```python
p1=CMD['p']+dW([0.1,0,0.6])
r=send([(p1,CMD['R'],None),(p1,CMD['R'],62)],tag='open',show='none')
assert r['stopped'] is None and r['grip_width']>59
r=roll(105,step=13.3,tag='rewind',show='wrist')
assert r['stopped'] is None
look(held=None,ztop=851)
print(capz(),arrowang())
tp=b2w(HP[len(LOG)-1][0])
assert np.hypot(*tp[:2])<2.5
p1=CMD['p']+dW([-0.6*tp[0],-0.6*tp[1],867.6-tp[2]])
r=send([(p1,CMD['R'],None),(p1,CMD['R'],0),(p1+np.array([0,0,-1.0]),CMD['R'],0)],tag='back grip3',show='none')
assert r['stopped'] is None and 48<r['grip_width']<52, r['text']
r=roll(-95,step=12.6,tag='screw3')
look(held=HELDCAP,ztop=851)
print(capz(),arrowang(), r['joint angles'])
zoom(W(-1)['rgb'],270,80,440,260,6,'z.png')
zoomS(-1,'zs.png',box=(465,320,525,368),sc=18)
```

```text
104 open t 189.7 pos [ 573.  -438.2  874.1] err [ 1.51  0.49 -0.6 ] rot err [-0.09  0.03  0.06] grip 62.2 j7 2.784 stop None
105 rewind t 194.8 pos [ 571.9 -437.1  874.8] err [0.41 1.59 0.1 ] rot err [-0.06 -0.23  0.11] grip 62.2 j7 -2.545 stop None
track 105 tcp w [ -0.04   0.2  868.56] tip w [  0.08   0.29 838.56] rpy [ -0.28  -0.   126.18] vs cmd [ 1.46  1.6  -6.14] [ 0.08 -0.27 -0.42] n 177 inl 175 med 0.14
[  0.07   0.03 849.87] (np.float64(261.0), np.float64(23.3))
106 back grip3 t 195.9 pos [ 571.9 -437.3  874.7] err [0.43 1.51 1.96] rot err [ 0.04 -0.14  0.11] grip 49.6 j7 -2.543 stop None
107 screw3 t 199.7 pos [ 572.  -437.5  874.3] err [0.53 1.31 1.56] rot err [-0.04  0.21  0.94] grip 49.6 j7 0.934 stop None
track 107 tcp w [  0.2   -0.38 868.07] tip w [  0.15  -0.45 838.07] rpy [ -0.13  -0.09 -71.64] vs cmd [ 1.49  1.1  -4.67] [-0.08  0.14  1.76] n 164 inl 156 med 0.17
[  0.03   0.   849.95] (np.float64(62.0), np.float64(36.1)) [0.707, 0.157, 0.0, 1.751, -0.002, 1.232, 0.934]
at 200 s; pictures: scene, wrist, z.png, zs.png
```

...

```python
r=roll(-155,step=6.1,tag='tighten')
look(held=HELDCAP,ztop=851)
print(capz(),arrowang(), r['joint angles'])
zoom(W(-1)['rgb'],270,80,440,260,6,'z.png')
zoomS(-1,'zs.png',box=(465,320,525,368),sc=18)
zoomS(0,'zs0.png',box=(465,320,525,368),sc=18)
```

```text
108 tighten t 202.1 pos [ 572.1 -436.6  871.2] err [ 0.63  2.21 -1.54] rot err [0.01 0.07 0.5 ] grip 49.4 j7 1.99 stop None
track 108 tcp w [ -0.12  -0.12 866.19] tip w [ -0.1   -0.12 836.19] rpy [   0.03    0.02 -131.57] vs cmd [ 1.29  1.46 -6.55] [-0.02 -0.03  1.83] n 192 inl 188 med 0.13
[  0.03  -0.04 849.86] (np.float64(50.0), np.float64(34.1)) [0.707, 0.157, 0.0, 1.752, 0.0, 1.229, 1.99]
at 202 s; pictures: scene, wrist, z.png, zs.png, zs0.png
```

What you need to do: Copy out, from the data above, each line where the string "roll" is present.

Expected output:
r=roll(105,step=13.3,tag='rewind',show='wrist')
r=roll(-95,step=12.6,tag='screw3')
r=roll(-155,step=6.1,tag='tighten')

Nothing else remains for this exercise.